Desde los años sesenta la extrema derecha helvética intenta cerrar fronteras. El parlamentario de Acción Nacional James Schwarzenbach trató de limitar en varias ocasiones el número de extranjeros en el país mediante cuotas. Primero propuso que no superaran el 10%, luego el 12%, más tarde el 12,5%. Todas fracasaron. Hasta hoy.
De Galiza a Suiza
Cerca de dos millones de españoles salieron del país buscando mejores oportunidades en la década de los 60, de los que la Confederación Helvética recibió al 38,5%. El mutuo interés entre Suiza y España provocó este movimiento migratorio masivo: Suiza necesitaba mano de obra barata y España exportar trabajadores, así que se firmó un acuerdo.
«Cada vez que Suiza ha hecho lo que le ha dado la gana, Europa ha transigido». La mayoría de ellos eran gallegos y se emplearon como temporeros, en el campo, la industria o la construcción. Se enfrentaron a condiciones complicadas, en algunos casos dormían en las fábricas. Muchos de ellos ni siquiera tenían papeles. «La política de Gastarbeiter fue un negocio redondo para ambas partes, pero también un drama desde el punto de vista humanitario. Una política de explotación», considera Marianne Helfer, antropóloga especializada en migraciones de la Universidad de Berna.
«La política de Gastarbeiter fue un negocio redondo, pero un drama humanitario». Xurxo Martiz Crespo, investigador de la migración gallega a Suiza recuerda cómo a los recién llegados a las empresas se les entregaba un manual sobre cómo se tenían que comportar en Suiza, «una especie de breviario que repartía la Brown Boveri, de Baden».
Además, al drama de las condiciones de trabajo se sumó el de la separación de las familias, ya que Suiza concebía esta emigración como temporal y no permitía la reagrupación familiar.
«No es que la tuvieran tomada con los españoles», considera Francisco Ruíz Vázquez, presidente del Consejo de Residentes españoles en Ginebra y residente en Suiza desde hace cincuenta años. «Antes que nosotros fueron los italianos, después los portugueses. Lo que ocurría es que el inmigrante siempre era el último», recuerda.
Cuatro décadas después algunos italianos, hoy perfectamente integrados, todavía recuerdan la hostilidad. Oscar Tosato, italiano hoy miembro del Ejecutivo municipal de Lausana, recuerda el día en que vio colgado un cartel en la puerta de un local de Biel que decía: «Prohibido el acceso a perros e italianos».
Las segundas generaciones
Los antropólogos que estudian las migraciones coinciden en el hecho de que los problemas de integración social suelen desaparecer o diluirse en las segundas y terceras generaciones.
Pero según Marianne Helfer, «Suiza todavía tiene sus reservas en cuanto a la segunda generación de inmigrantes». Prueba de ello es que el pueblo suizo votó repetidamente en contra de facilitar la nacionalización de las segundas y terceras generaciones de hijos de inmigrantes españoles. «Los suizos no están dispuestos a proporcionar el acceso a la ciudadanía, generalmente considerada como el último paso para la integración», concluye Helfer.

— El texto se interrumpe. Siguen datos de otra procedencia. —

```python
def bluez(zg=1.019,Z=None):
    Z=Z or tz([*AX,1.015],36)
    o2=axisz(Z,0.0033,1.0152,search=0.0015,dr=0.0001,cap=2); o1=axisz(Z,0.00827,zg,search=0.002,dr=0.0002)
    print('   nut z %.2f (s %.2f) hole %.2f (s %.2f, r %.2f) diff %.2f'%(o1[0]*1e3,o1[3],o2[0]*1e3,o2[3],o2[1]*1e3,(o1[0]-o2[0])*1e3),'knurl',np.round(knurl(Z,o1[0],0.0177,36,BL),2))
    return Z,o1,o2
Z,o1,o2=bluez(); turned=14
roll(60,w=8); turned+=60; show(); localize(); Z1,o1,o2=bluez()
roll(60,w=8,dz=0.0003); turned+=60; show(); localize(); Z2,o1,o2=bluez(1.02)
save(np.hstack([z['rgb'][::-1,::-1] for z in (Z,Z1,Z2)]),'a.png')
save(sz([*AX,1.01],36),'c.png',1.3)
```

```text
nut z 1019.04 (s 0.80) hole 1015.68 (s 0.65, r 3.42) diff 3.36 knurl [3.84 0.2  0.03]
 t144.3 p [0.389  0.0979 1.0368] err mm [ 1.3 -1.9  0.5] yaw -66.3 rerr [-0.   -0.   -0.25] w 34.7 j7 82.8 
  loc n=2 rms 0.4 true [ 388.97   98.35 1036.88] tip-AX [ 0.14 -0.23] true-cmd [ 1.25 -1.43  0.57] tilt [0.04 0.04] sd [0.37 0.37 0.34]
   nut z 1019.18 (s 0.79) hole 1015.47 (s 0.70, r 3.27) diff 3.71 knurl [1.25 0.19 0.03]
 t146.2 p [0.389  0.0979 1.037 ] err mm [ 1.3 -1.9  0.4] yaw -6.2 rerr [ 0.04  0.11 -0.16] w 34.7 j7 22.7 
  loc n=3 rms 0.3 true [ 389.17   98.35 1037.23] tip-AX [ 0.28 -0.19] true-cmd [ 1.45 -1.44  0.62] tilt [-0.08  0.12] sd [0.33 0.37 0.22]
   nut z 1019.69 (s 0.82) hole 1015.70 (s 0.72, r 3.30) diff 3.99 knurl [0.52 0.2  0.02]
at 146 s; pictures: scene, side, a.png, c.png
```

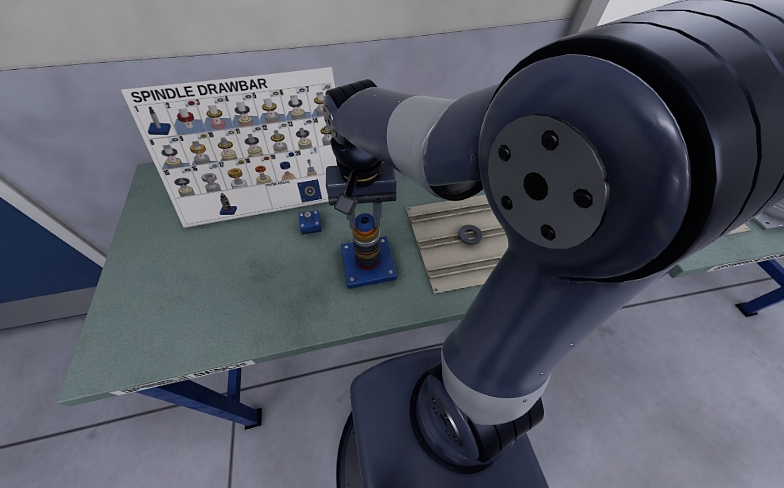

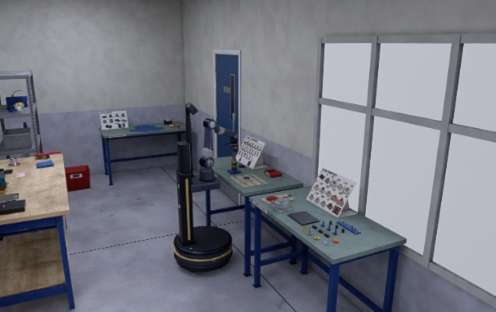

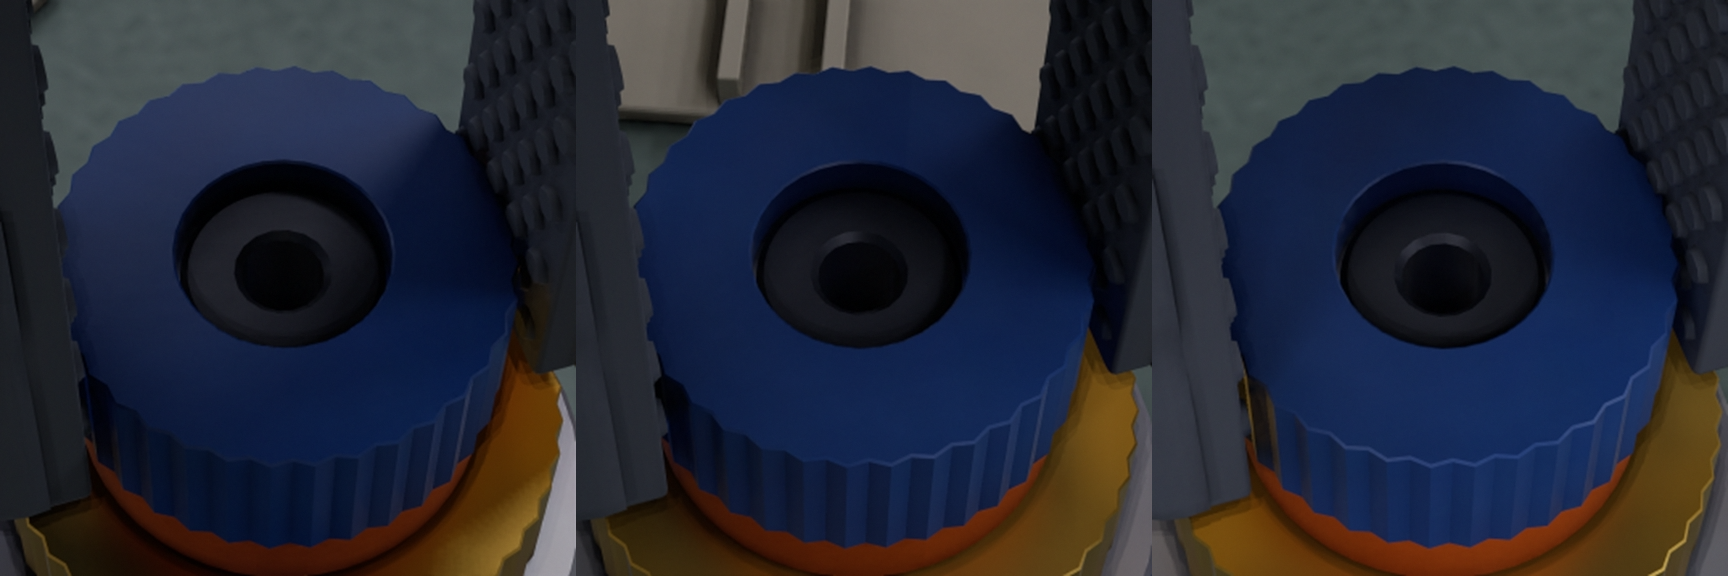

Los hijos y nietos de los inmigrantes todavía tienen serios problemas para integrarse a pesar de que nacieron aquí, se escolarizaron aquí y en algunos casos incluso se casaron con suizos. No entienden por qué tienen que pagar por tener la nacionalidad.
«En algunos cantones de Suiza es obligatorio que cuando alguien quiere pedir la nacionalidad se cuelgue en el Ayuntamiento la propuesta durante unos días y se pregunte si algún vecino tiene algo en contra», explica a modo de ejemplo Xurxo Martiz.
Suiza ha sido ejemplar para la Europa del siglo XX en cuanto a su modelo de inmigración, pero hasta hoy ha sido capaz de completar la integración.
La UE usa las armas a su alcance para evitar que Suiza se vaya por su lado. De momento ha suspendido negociaciones en el acuerdo eléctrico, o el de I+D y amenaza con finiquitar el Erasmus para los jóvenes suizos. La familia de los Ruíz Vázquez cree que no hay mucho que hacer: «Cada vez que Suiza ha hecho lo que le ha dado la gana, Europa ha transigido». Para bien y para mal, Suiza va por libre.